Его холод игнорировать было сложнее. Ахнув, я чуть не выронила корзинку, но, нащупывая путь по скользким камням, добралась до ближайшего переплетения соблазнительной темной зелени. Буквально за секунды мои ноги онемели, однако от исступленного азарта добычи и вожделения салата я перестала ощущать холод.
Довольно много заготовленной нами пищи было спасено от огня, поскольку она хранилась в хозяйственных постройках – в кладовой над ручьем, в амбаре и в коптильне. Овощной подвал, однако, оказался разрушенным, а вместе с ним погибли не только морковь, лук, чеснок и картошка, но и большая часть тщательно припасенных мною сушеных яблок и дикого ямса, а еще большие свисающие гроздья изюма – все, что должно было сохранить нас от разрушительных последствий цинги.
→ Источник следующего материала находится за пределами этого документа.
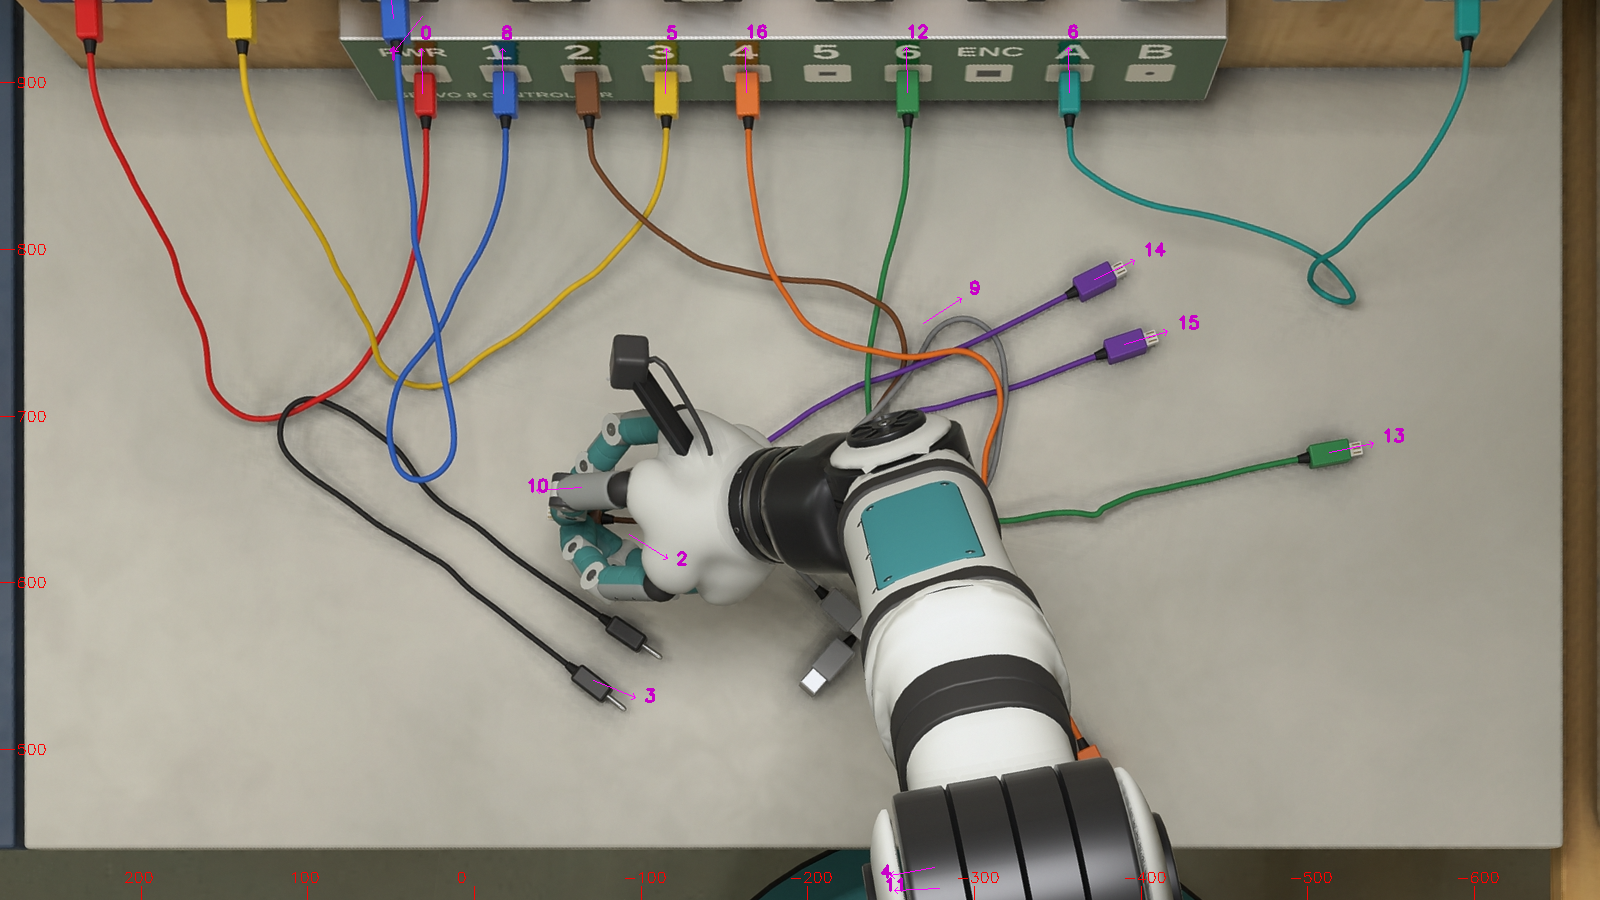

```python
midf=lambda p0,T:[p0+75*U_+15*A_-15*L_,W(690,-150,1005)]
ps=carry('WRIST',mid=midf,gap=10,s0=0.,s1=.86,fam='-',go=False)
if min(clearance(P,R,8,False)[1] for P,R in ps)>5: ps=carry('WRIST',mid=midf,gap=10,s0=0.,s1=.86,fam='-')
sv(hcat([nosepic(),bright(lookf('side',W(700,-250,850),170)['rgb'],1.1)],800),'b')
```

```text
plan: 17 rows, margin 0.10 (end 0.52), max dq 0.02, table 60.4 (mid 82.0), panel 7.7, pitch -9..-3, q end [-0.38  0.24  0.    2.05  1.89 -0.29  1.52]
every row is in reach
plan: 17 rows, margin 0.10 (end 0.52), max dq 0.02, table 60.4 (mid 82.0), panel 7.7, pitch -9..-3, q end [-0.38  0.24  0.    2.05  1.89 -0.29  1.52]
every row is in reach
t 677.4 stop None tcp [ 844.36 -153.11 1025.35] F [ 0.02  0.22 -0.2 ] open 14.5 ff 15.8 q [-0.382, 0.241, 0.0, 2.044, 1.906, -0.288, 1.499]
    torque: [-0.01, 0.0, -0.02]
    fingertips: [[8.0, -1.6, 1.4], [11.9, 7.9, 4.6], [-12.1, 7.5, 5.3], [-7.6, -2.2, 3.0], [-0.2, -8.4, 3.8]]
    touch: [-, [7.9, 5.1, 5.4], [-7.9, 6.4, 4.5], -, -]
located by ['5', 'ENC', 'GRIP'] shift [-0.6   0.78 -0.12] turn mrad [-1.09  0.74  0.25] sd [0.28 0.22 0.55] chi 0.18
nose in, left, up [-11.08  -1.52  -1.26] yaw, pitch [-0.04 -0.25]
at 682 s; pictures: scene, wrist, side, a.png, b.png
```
Травы, конечно, тоже превратились в дым вместе с остальной моей хирургической. Правда, осталось большое количество тыкв и кабачков, потому как они был сложены в сарае. Но любой устанет от пирогов с кабачками и суккоташа (блюдо из молодой кукурузы и бобов, – прим. пер.) после пары месяцев… Ладно, на второй день, если говорить обо мне.